Era junio de 2021 y yo estaba escurriendo mis dedos por Instagram. Me detuve ante una foto de La Jedet, actriz trans que trabajó en Veneno, una serie sobre la ídola transexual española. Me quedé mirando la pantalla. Jedet lucía hermosa y contenta: pómulos y labios resaltados con ácido hialurónico, cejas levantadas con cirugía o botox, pechos de silicona, nariz retocada y poco maquillaje. Me quedé embobecida con su belleza y su feminidad antes de preguntarme a mí misma: ¿Te gusta tanto, solo porque disfrutas ese tipo de belleza, o hay una parte de ti que quiere lucir así, que quiere presentarse así al mundo?
Yo había salido hacía muchos años del clóset gay ante mi familia y la sociedad, pero, ¿y si aún no era suficiente? Agarré coraje, fui al cuarto de mi hermana y me puse una blusa escotada violeta. Ya había visto en redes sociales cientos de imágenes de mujeres trans que no se esforzaban por lucir hiper-femeninas, y de personas no-binarias o de una apariencia andrógina que no encajaban en lo tradicionalmente considerado y apreciado como femenino.
Confieso que no entendía el fenómeno de las personas no-binarias, me sentía amenazado y confundido ante esa manera de presentarse. Me ponía de mal humor. Mentalmente las imaginaba encajando en una u otra norma, les ponía —cual cuquitas imaginarias— otra ropa, más maquillaje o cabello diferente, para visualizarlas encajando en esa norma estética binaria y cis en que mi ojo y mi subjetividad, habían sido educados. Entonces ahí estaba yo, frente al espejo: una blusa prestada que resaltaba mis hombros, mi pecho y cuello. Me hacía lucir femenina, pero me colocaba en una encrucijada. Ya no era un muchacho, pero aún no era totalmente una chica. Era una cosa en el cruce, en los límites, una cosa indefinida. No obstante, algo dentro de mí gritaba: ¡Sí!
Al día siguiente agarré la misma blusa, completé mi look con mi ropa de siempre y salí al trabajo: miedo que me cagaba, confusión, duelo, ira, mucho orgullo de mí misma también, montaña rusa de emociones.

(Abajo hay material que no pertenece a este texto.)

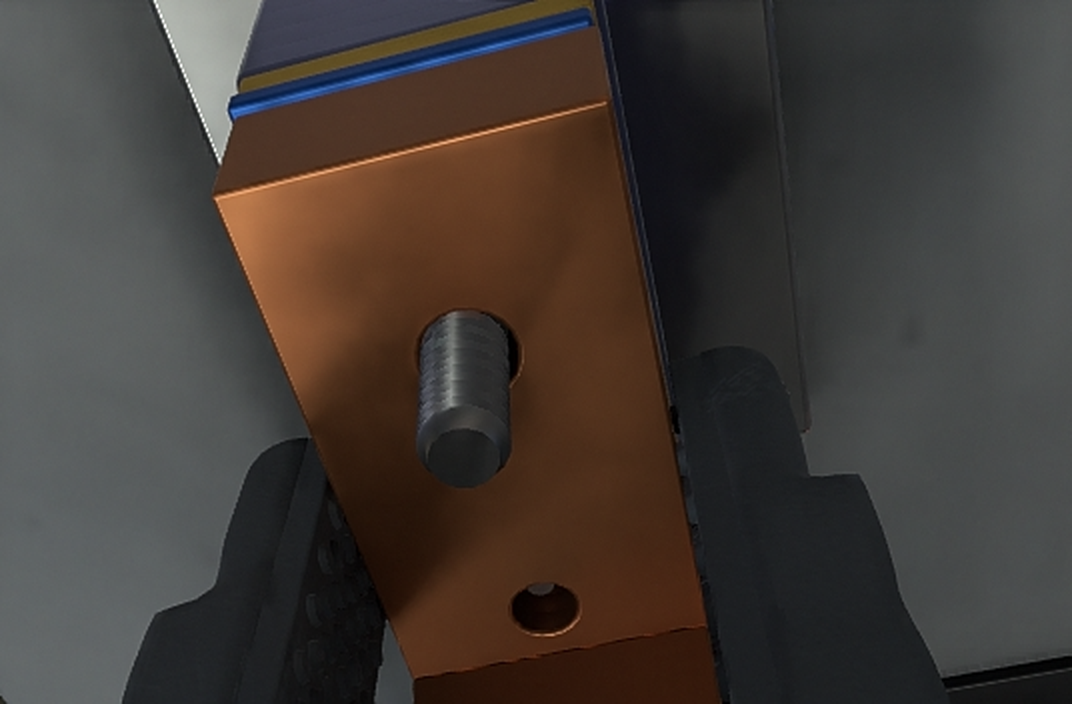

Yo que tanto había leído sobre personas trans/travestis/género-disidentes; que, incluso, antes de tener acceso a Internet había reído, discriminado, ostentado mi privilegio cis por estupidez, inseguridad, o por encajar en algún contexto donde eso era lo natural. Yo que tanto había sacado partido de mi apariencia andrógina y de mi sensibilidad femenina en el escenario, pero siempre detrás de mis personajes, desmarcándome de eso en la vida. Ese pajarito sabelotodo y contestón ahora estaba zapateando La Habana con una blusa escotada.

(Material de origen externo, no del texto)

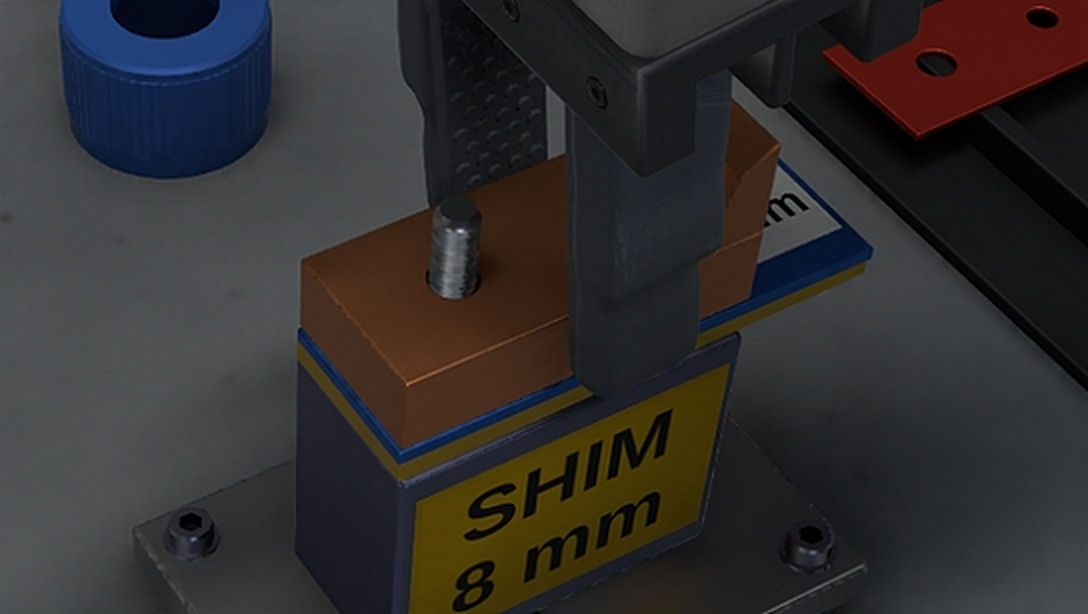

¿Y si lo estaba haciendo por capricho, por moda, por confusión? ¿Y si me decían algo violento o me agredían, qué hacer? ¿Además de los dolores de cabeza que le había dado a mi familia por manifestarme públicamente en contra del gobierno cubano, ahora además esto? ¿No podía esperar acaso un poco, no podía dejar de ser el centro de atención por un momento? ¿Mi familia de Pinar del Río, más conservadora, qué diría? ¿Qué dirían mis amigxs de toda la vida? Me hice varios videos, fotos y subí un par a redes sociales. Necesitaba esa aprobación instantánea que da Internet. En una mañana había experimentado suficientes miradas escrutinadoras, desconfiadas, hostiles, confundidas. Regresé rezando para toparme la menor cantidad de conocidxs en el barrio y llegué a casa. A salvo nuevamente. ¿Y ahora qué? ¿Qué pronombres usar? ¿Qué ropa ponerme en el día a día? ¿Tenía que empezar a transicionar y presentarme como niña a tiempo completo, elegir nuevo nombre, rasurarme con frecuencia, maquillarme, preocuparme más por mi aspecto físico, hormonarme? ¿Y mis genitales qué? ¿Y mis pechos? ¿Todo ok con ellos? ¿Seguirían ahí tal cual?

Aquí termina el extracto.